Then Prior came in, and Hyland greeted him cordially, for they had been great friends; in fact the magistrate’s clerk was one of the very few in the neighbourhood with whom he would exchange much more than a word, for the reasons given above. Now he gave him his experiences at Ndabakosi’s kraal, and subsequently.
“If I’d got off that horse I should have been a dead man,” he concluded. “So I should be if I hadn’t got my shirt out, and quilted that poor lame old crock rather sinfully. Well, you see – you can trust none of these chaps after all. If there’s one nigger in all Natal I should have sworn was straight it’s old Ndabakosi.”
So they talked on. Prior, by reason of his official position, and as the deputy of his absent chief, found himself in a sort of post of command – the detachment of Mounted Police, too, being under his orders, and it looked as if Hyland Thornhill by reason of a masterful force of will was going to share it with him, in the active line at any rate, if they came to blows with the rebels. Than this Prior asked nothing better and said so with unfeigned satisfaction.
We last saw Edala and her companion poised on the dizzy altitude of what the former called her ‘aerial throne,’ surrounded by peril. Moreover they had just been discovered. Manamandhla had seen them, as to that there could be no doubt. Every moment they had sat there expecting the return of those they had heard above – then death; and every such moment was bitter with the bitterness of death. Yet, when they climbed up nearly an hour later and stood, cramped and shivering, the summit of Sipazi was clear. Sorely was Edala puzzled. Clearly the Zulu had not betrayed their presence. What strange unfathomable motive could he have had in sparing their lives – hers especially, thought Edala, whose father had deliberately attempted to take his? Yet he had done so.
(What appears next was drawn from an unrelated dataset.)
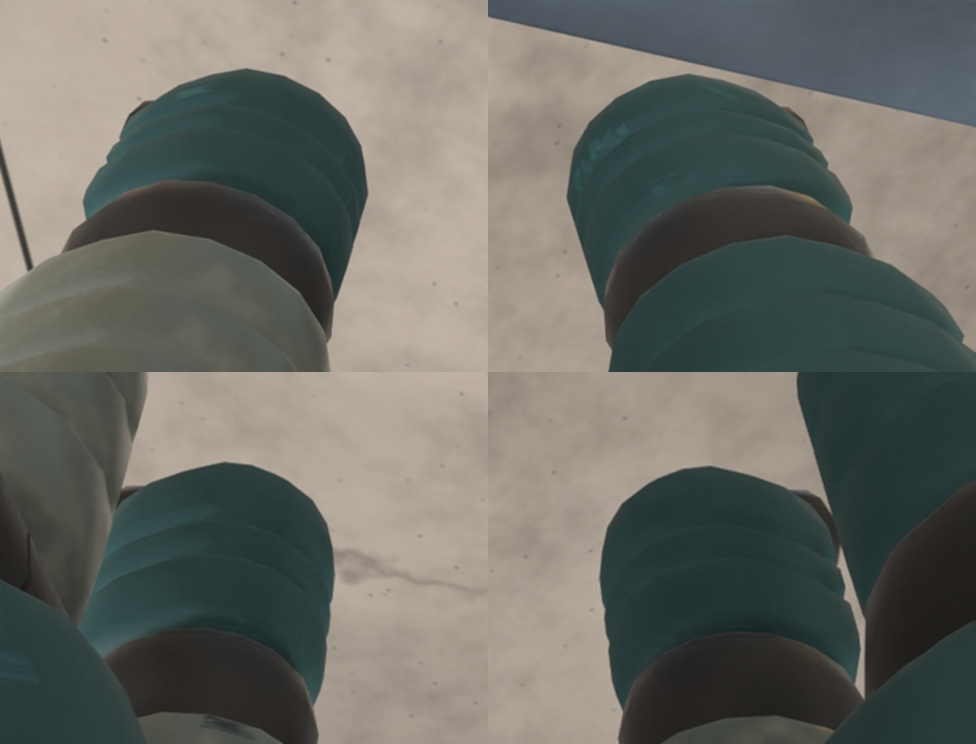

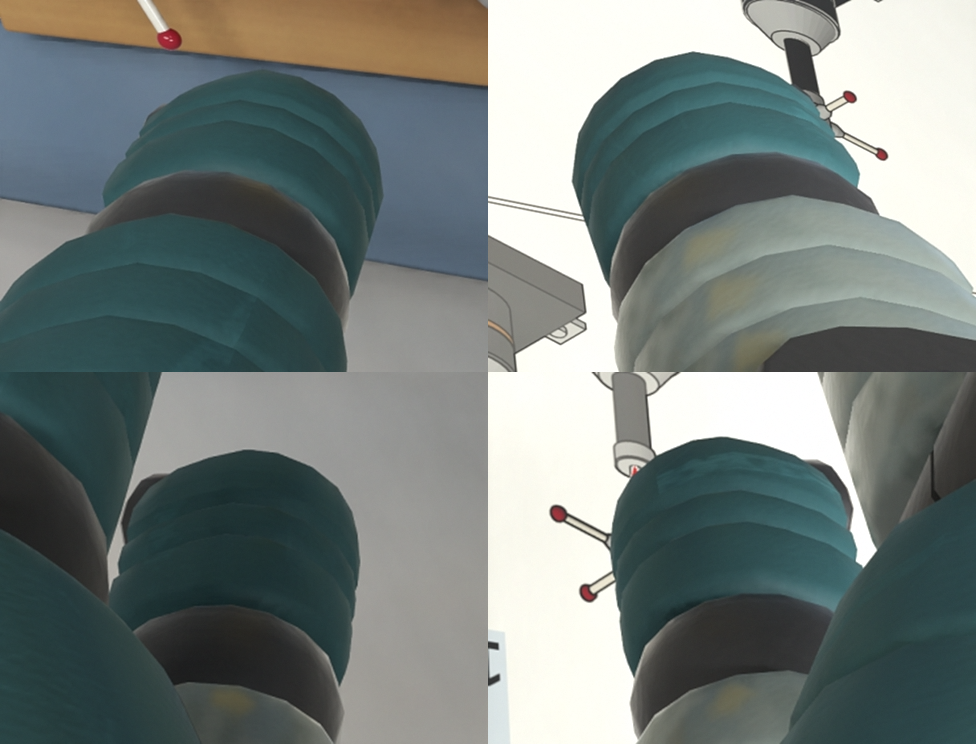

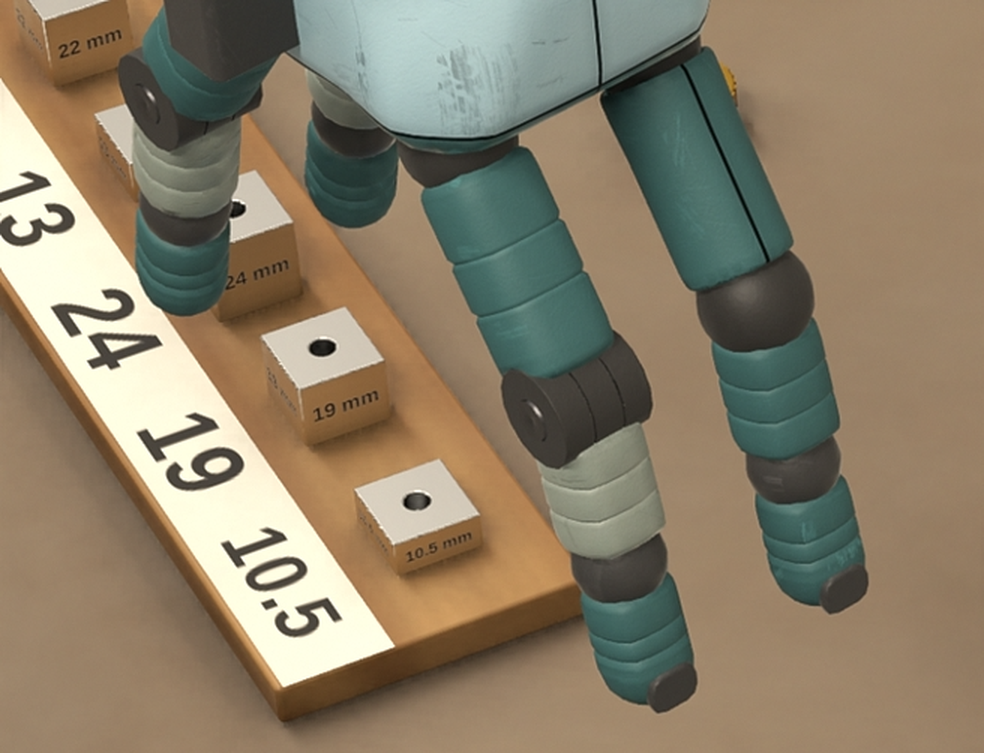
And in the result Prior was astounded to see at about mid-day, instead of his chief returning – for he had taken for granted the latter was spending the night at Thornhill’s – two tired and haggard-eyed girls walking up to the place; and more astounded still when he recognised their identity, and learned the strange doings they had to tell of.
Chapter Twenty Seven.
The Defence of Kwabulazi
All round the earthwork men were posted, many for the air was keen and biting. The stars, not yet faded, shone frostily, but there was no mist; and for this they were thankful. Each man had a gun of some sort, from an up-to-date Mauser or Lee-Metford, down to a double-barrelled shot-gun.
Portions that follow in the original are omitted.